Затем художник менял тему разговора. И он, и Фиби были молоды, хотя Холгрейв, вынужденный рано повзрослеть и набраться опыта, уже утратил тот прекрасный дух, который бьет ключом из юного сердца и воображения, раскрашивая всю вселенную в яркие цвета, свойственные ей в первый день творения. Юность человека – это юность мира, по крайней мере, так он ее чувствует, и гранит реальности кажется еще не застывшим, способным принять любую форму согласно его желанию. Так было и с Холгрейвом. Он мог глубокомысленно рассуждать о древних веках, но искренне не верил в свои слова, он был еще молод, а потому смотрел на мир – на этого седобородого морщинистого распутника, одряхлевшего, но не набравшегося мудрости, – как на нежного юношу, способного улучшить свою натуру сотней различных способов, но не выказывающего к тому желания. Он обладал особым пониманием, внутренним пророчеством – с которым не должны рождаться мальчишки, а взрослым лучше сразу умереть, чем пытаться его исполнить, – что мы не приговорены навек плестись по старым плохим дорогам, что именно сейчас мы стоим на пороге золотой эры, которая наверняка наступит еще в течение его жизни. Холгрейву казалось – так же бесспорно, как казалось многим во всякий век со времени Адамовых внуков, – что именно в эту эпоху, и ни в какую иную, можно сбросить замшелое и прогнившее Прошлое, безжизненные институты общества нужно смести с пути, похоронить навсегда и начать все с чистого листа.

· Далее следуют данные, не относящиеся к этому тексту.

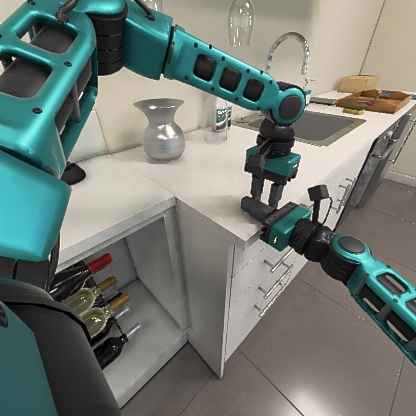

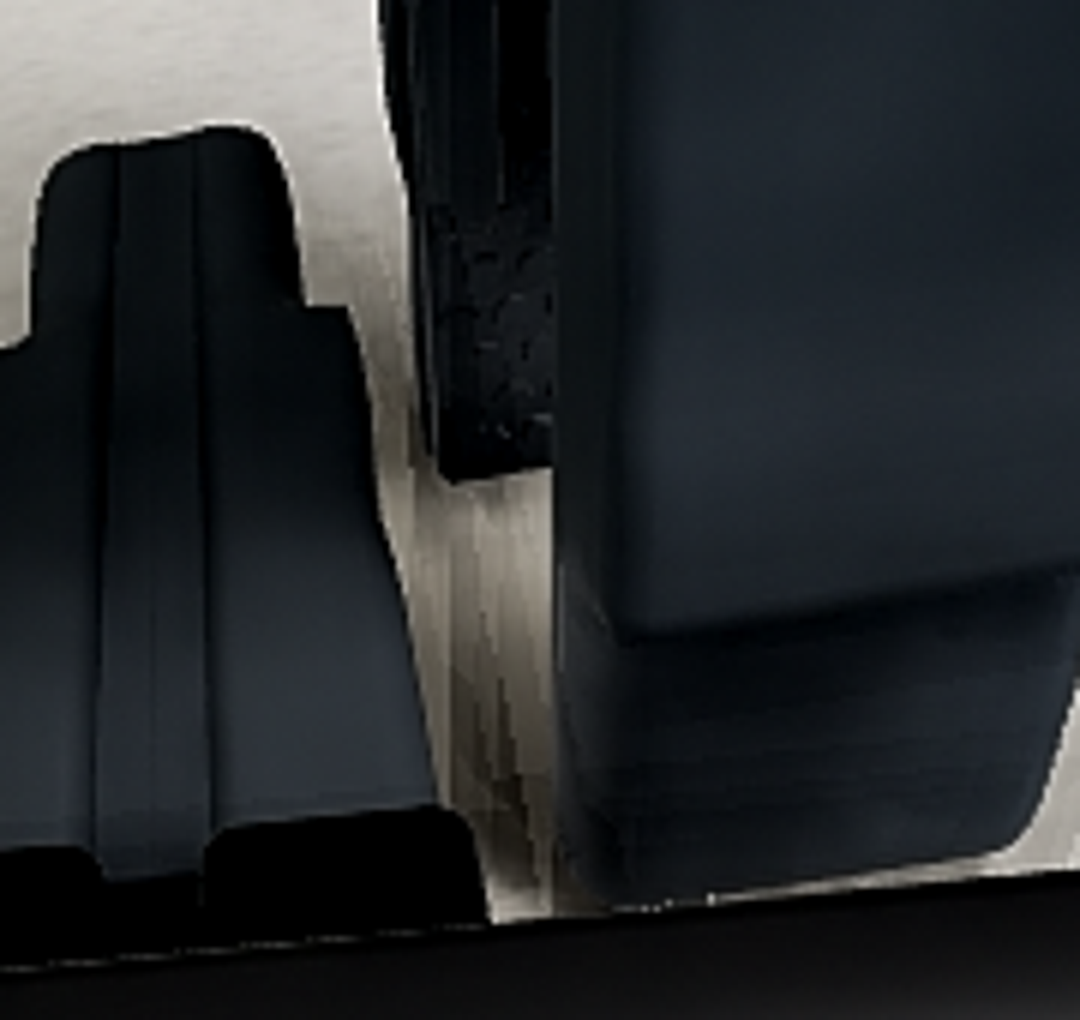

Что до основной темы – пусть мы не доживем до тех дней, когда возможны будут сомнения! – до того, что грядут лучшие времена, художник определенно был прав. Его ошибка заключалась в предположении, что этой эпохе, как никаким иным минувшим или будущим, суждено сменить потрепанные одеяния Древности на новый костюм, вместо того чтобы обновлять заплаты; и в том, что именно свою крошечную жизнь он избирал мерилом подобного беспредельного достижения, более того, воображал, что для великого итога важно то, решит ли он взяться за подобное дело или же помешать ему. Впрочем, хорошо, что он так думал. Подобный энтузиазм, просочившись сквозь общее спокойствие его характера и тем самым приобретя вид устоявшейся мысли и мудрости, хранил его юность чистой, а побуждения истинно высокими. И когда годы лягут на художника тяжким бременем, а эта земная вера будет подорвана неизбежно накопленным опытом, перемена не сломит его и не приведет к потере подобных чувств. Он все еще будет верить в счастливую судьбу человечества и, познав свою беспомощность, сможет простить ее миру, а высокомерная вера, с которой он начал свой жизненный путь, сменится более скромной: он разглядит, что человек в лучшем случае может создать мечту, в то время как Бог работает над реальностью.